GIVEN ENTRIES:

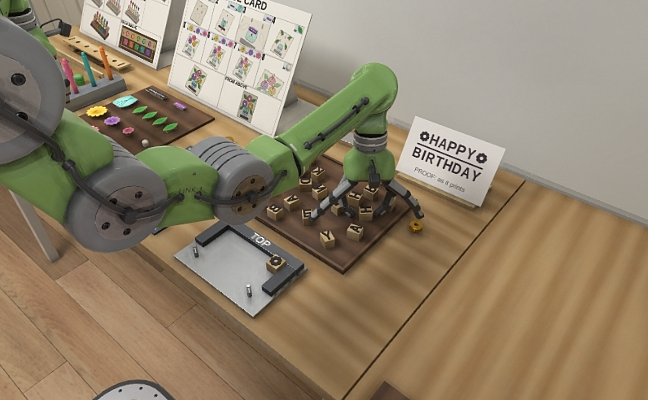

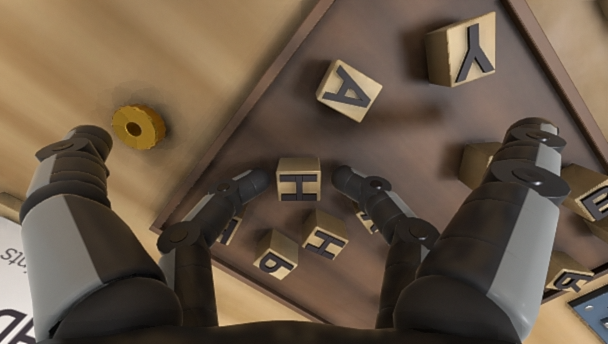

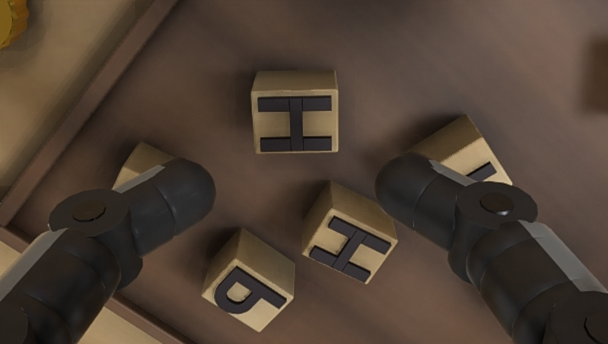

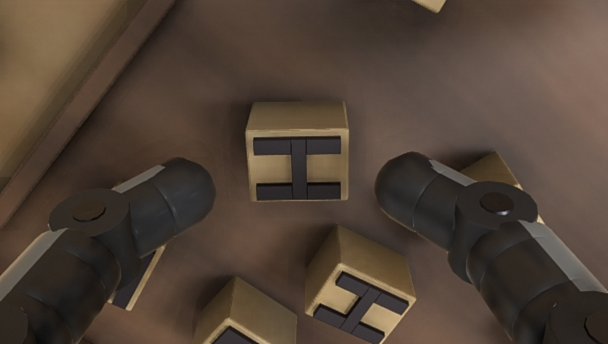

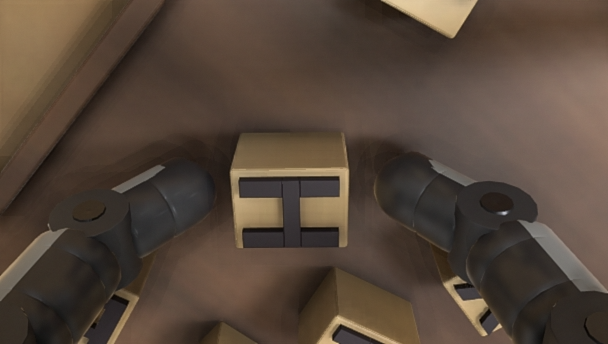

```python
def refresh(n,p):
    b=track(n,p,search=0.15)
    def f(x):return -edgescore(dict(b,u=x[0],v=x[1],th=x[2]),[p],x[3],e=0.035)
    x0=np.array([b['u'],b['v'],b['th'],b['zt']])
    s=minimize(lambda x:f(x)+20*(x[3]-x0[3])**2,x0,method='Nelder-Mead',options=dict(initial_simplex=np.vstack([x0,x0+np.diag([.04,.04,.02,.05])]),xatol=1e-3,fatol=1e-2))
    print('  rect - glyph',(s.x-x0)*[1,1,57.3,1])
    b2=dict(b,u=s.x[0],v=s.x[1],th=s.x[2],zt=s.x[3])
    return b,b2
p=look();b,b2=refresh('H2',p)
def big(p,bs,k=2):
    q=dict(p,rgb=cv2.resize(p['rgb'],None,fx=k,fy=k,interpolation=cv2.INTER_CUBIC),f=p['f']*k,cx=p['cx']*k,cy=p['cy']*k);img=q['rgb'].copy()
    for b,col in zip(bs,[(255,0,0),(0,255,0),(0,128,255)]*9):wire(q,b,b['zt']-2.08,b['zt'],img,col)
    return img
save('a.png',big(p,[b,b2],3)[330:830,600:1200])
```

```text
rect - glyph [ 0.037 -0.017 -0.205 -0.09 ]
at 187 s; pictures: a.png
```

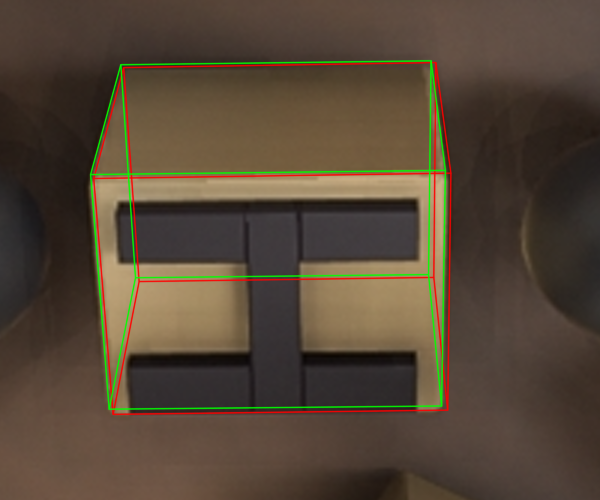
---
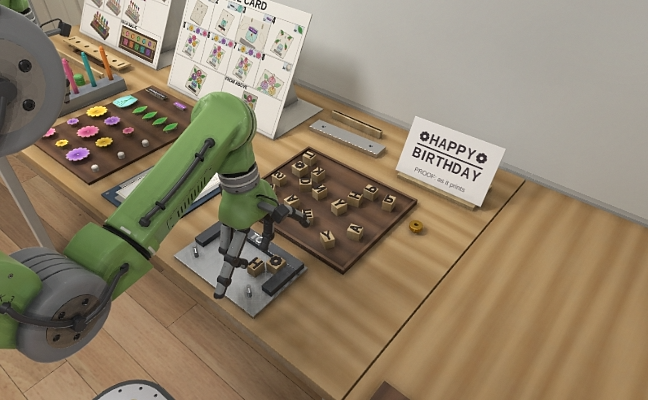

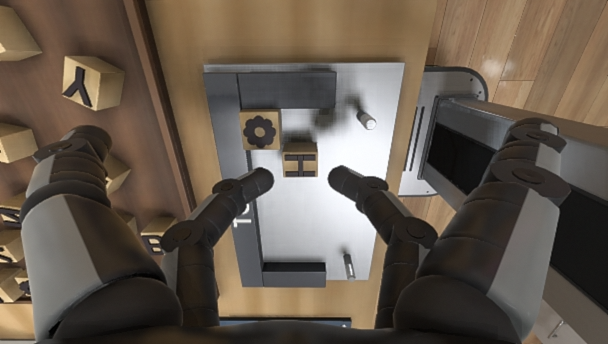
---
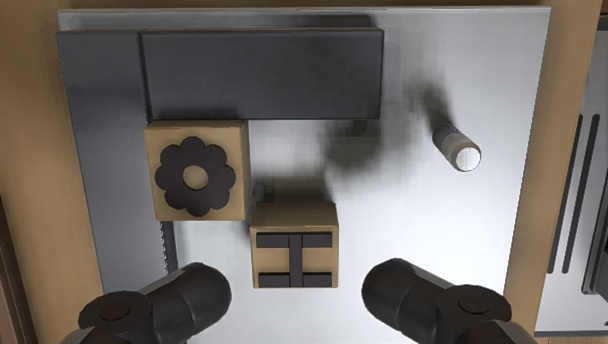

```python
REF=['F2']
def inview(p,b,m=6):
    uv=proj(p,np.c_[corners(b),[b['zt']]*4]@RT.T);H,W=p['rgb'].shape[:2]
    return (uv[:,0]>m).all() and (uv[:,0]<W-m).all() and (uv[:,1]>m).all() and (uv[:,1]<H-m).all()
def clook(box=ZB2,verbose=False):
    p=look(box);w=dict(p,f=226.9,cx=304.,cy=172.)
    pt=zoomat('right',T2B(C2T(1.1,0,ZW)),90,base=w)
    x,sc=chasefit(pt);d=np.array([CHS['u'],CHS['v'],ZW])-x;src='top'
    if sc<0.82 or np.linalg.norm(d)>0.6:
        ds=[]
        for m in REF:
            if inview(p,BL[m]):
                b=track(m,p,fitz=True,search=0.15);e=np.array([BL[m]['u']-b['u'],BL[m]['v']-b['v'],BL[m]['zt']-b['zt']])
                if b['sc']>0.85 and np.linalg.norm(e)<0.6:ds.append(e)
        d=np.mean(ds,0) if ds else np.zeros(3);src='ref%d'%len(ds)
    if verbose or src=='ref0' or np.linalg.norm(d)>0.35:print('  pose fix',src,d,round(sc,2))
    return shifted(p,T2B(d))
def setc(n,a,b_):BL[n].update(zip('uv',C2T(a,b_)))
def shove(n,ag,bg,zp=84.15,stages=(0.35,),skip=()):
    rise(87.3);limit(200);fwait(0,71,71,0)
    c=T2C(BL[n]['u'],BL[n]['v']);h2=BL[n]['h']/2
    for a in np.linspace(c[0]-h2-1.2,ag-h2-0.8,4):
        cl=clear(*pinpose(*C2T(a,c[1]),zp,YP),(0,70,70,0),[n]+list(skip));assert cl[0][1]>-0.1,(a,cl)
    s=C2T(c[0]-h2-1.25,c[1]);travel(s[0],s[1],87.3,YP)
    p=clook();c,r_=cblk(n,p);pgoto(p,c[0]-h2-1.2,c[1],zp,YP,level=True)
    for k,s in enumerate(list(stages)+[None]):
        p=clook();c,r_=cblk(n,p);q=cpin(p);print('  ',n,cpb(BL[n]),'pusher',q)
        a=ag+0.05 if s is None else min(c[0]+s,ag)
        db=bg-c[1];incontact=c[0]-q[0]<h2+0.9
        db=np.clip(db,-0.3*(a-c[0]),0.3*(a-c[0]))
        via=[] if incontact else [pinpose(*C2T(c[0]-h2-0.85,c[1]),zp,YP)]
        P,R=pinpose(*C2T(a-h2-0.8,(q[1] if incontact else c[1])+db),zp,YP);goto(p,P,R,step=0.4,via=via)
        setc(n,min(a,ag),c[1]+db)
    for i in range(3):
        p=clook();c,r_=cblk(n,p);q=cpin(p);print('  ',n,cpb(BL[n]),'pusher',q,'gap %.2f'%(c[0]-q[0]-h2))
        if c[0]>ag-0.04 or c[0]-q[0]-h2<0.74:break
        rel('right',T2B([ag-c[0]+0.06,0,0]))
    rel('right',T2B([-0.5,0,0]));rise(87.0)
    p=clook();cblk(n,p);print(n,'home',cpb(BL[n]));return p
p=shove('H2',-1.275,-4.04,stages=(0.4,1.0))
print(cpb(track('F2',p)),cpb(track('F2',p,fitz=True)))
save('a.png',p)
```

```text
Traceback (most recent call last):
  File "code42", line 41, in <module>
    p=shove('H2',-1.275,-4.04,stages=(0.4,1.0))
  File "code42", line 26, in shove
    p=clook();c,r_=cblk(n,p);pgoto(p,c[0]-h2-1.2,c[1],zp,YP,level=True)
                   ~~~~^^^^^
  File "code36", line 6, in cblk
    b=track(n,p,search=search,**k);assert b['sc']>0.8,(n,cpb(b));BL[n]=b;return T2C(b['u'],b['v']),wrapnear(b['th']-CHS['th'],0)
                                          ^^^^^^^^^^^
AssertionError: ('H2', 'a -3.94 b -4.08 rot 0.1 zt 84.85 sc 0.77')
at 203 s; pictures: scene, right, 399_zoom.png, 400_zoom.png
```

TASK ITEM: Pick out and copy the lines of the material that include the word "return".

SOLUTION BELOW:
    def f(x):return -edgescore(dict(b,u=x[0],v=x[1],th=x[2]),[p],x[3],e=0.035)
    return b,b2
    return img
    return (uv[:,0]>m).all() and (uv[:,0]<W-m).all() and (uv[:,1]>m).all() and (uv[:,1]<H-m).all()
    return shifted(p,T2B(d))
    p=clook();cblk(n,p);print(n,'home',cpb(BL[n]));return p
    b=track(n,p,search=search,**k);assert b['sc']>0.8,(n,cpb(b));BL[n]=b;return T2C(b['u'],b['v']),wrapnear(b['th']-CHS['th'],0)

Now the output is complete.